──そもそもお二人のお付き合いは?
倉都 もう二十年以上になりますね。
幸田 倉都さんは、私の現役時代を知っている数少ないうちの一人です。マーケットで働いていた三十代の頃は、自分より十歳ぐらい上の方を担当することが多かったので、もうリタイアした方が多いんです。倉都さんって私より四つぐらい若いんですよね。

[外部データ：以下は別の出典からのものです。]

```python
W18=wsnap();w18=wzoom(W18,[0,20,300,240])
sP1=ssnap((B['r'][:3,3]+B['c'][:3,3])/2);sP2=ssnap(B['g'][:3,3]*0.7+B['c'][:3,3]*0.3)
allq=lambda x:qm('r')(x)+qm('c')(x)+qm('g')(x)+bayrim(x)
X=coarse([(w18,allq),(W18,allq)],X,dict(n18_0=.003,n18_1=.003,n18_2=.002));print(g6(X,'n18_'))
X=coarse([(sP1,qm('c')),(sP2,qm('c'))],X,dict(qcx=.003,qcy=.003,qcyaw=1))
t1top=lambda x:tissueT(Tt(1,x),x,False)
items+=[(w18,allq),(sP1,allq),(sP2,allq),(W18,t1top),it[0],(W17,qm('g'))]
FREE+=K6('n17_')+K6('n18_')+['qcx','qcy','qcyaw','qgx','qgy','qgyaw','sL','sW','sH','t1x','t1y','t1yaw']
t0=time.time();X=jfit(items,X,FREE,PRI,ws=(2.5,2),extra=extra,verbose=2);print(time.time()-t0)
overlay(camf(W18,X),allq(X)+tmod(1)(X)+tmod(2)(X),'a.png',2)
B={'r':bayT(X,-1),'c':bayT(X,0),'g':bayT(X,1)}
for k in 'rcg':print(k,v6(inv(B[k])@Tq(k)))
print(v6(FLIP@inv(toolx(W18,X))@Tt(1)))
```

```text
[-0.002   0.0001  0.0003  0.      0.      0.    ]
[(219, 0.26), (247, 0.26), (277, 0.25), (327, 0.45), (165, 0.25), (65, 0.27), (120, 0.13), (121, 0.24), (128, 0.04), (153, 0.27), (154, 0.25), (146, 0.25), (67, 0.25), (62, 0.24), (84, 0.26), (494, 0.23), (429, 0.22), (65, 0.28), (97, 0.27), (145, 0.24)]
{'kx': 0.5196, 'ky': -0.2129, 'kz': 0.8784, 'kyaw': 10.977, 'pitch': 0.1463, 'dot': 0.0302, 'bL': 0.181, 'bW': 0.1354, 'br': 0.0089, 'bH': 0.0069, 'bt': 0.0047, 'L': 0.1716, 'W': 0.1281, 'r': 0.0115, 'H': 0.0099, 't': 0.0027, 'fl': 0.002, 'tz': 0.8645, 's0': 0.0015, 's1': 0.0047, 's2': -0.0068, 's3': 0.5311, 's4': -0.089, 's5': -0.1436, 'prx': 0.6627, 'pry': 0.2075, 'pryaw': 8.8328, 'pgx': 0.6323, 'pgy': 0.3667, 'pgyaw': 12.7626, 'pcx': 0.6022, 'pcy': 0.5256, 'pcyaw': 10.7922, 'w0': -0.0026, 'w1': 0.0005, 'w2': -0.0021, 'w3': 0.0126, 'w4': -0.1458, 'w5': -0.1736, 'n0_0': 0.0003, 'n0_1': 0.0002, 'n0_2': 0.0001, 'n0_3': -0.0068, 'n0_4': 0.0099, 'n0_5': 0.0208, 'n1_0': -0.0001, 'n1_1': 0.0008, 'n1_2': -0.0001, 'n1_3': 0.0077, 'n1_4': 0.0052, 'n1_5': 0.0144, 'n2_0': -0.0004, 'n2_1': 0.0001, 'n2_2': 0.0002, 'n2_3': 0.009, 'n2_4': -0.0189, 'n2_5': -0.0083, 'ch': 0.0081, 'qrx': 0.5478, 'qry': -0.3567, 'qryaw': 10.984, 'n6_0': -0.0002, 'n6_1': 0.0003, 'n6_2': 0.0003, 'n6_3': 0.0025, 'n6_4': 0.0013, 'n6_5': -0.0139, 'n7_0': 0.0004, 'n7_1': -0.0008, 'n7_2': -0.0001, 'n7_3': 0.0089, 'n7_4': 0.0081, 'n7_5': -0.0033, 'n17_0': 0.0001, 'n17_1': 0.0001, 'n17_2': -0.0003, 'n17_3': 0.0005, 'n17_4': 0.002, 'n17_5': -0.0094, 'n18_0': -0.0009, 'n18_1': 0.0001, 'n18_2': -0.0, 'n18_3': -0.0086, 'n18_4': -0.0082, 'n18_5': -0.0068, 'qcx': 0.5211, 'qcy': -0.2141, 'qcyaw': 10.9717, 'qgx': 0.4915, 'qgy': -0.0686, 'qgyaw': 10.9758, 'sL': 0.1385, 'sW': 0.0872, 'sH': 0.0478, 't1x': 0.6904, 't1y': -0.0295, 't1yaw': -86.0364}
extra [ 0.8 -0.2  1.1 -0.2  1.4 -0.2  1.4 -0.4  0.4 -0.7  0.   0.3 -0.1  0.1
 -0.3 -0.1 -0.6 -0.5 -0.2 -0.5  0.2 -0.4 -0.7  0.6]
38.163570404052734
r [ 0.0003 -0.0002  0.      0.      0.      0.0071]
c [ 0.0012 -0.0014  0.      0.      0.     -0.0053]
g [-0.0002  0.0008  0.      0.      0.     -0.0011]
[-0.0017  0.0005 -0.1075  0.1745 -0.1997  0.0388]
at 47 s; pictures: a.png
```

倉都 そうですね。最初、電話でやりとりしたのは、私の東銀(東京銀行・現三菱東京UFJ)時代でした。幸田さんはバンカース・トラストで、外国債券のセールスをされていました。私は海外の転勤から帰って東京で外債の運用をやっていた頃で、一九八六年だったんじゃないかな。
幸田 私、当時、結構成績良かったんですよ。
倉都 いわゆるトップセールスでしたね。
幸田 ありがとうございます(笑)。
倉都 私は、そのあとロンドンに転勤になったのですが、その時も幸田さんが訪ねていらして、ごはんを食べたりして。でも、その後作家になられるなんて全然思いもしなかった。仕事の情報交換の話がほとんどでしたから。
『バイアウト』誕生の頃
──ニッポン放送買収騒動の決着がついたのが二〇〇五年、「週刊文春」の連載が二〇〇六年一月二十六日号からでした。
幸田 当時の「週刊文春」編集長から企業買収をテーマに書いてほしいという依頼があって、たしか、なにかの都合で予定よりスタートが一週間遅れたら、ちょうど連載の第一回目が堀江貴文逮捕のニュースに重なったんです。
倉都 絶妙のタイミングでしたね。